Белый Георгиевский крестик, приколотый самим Скобелевым, украшал грудь его белого фланелевого (в намять обожаемого героя) кителя.
Смерть, казалось, щадила Платона Максимовича, но не пули: он был весь изранен и, невзирая на то — здоров, весел и бодр. Достаточное легкомыслие, при вполне ясных понятиях, вошедших в привычку, и при воображении живом, вечно юном, спасли его от нравственных болезней и сохранили ему и физические силы. К числу странностей его характера и жизни принадлежит и самый брак: он выиграл жену свою на бильярде. Но, быть может, история эта выдумана досужими старожилами нашего города или самим Скабильциным, который подчас ради красного словца не жалел и родного отца.
Супруги Платона Максимовича я не имел чести знать, а потому судить о ней не могу, так как самого генерала Скабильцина узнал, и достаточно близко, еще будучи кадетом, тогда, когда он был уже вдов.
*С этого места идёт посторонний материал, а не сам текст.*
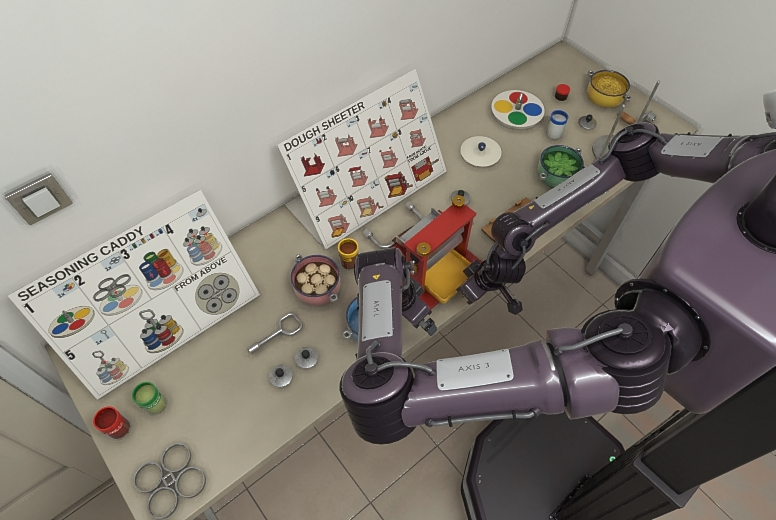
В ту пору матушка моя переехала на жительство в этот маленький городишко, и я на каникулы являлся к ней из корпуса.
Летними вечерами в городском сквере играла музыка, и мы, учащаяся молодежь. — четыре кадета и два гимназиста, — конечно, не пропускали случая побывать там.
В белых перчатках, в туго подтянутых кушаками и собранных на спине в мелкую складку гимнастерках, в ‘собственных- ботинках и брюках со штрипками (плоды не малых трудов), ‘по-гвардейски’ надвинутых на нос фуражках (предварительно смоченных, чтобы не торчали поля),—мы, кадеты, ходили по дорожкам сквера ленивой, раскачивающейся кавалерийской походкой, кривили колесом ноги и похлопывали себя меланхолично тонкими ореховыми прутиками, заменявшими нам стэки.
Вид у нас был ‘адски-тонный’ и возбуждать неизменную зависть у штрюцких-гимназистов.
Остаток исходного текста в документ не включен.